En 1954, un ancien espion et un gangster britanniques sont mystérieusement mandatés par des nationalistes arabes pour kidnapper le sultan Ben Youssef, alors en exil à Madagascar. Objectif : le rapatrier en Egypte et lui donner les commandes de la lutte contre la colonisation. Retour sur une affaire invraisemblable.

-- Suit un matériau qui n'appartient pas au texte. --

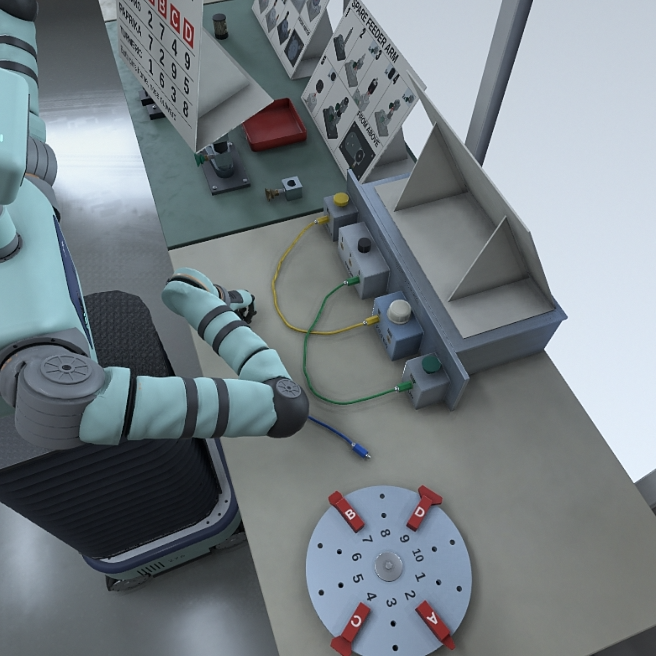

C’est une histoire rocambolesque, où la frontière entre film d’espionnage type James Bond et vaudeville façon Louis de Funès et Bourvil est franchement ténue. Et la frontière entre vérité et élucubrations aussi. En juillet 1954, deux britanniques sont mandatés pour une mission assez spéciale, voire périlleuse : kidnapper le sultan déchu, alors installé à Madagascar, et le ramener en «territoire arabe», plus précisément au Caire, épicentre de la lutte nationaliste. L’affaire fait les choux gras de la presse britannique dès le mois d’août 1954. La source de ces révélations n’est autre que l’un des deux «missionnés», un certain Eddie Chapman. Un Britannique haut en couleurs et au parcours trouble, passé du statut de cambrioleur à celui d’agent double pour le compte de sa patrie et du MI5 pendant la Seconde guerre mondiale. Une sorte d’antihéros, mi-barbouze mi-mercenaire, gouailleur et prompt à «se faire mousser», le tout avec une allure et un parler de truand. Le 22 août 1954 donc, dans les colonnes de «The Truth» (La vérité), un journal australien (qui deviendra plus tard le «Sunday Mirror»), Chapman raconte comment il a rallié Tanger pour se lancer dans un business de contrebande avant d’être sollicité pour kidnapper le sultan exilé.
À bord du Flamingo
Quelque temps auparavant, Eddie Chapman s’était « associé » avec Billy Hill, « roi de la pègre londonienne », selon un article du «Monde» daté de 1954, pour sévir dans la contrebande, sans doute d’armes et de cigarettes, à bord d’un yacht, le Flamingo. Les deux acolytes, désirant mettre la main sur le marché méditerranéen (en faisant leurs petites affaires et en écoulant leurs marchandises dans les ports du pourtour méditerranéen), décident de s’arrimer dans le port de Tanger, alors zone internationale et nid de trafics en tout genre. Les jours passent, les affaires tournent, puis un jour pas comme les autres, le lendemain de la visite de la Reine d’Angleterre Elisabeth II à Tanger précisément, une bagarre éclate entre un membre de l’équipage du Flamingo, George Walker, et un résident espagnol.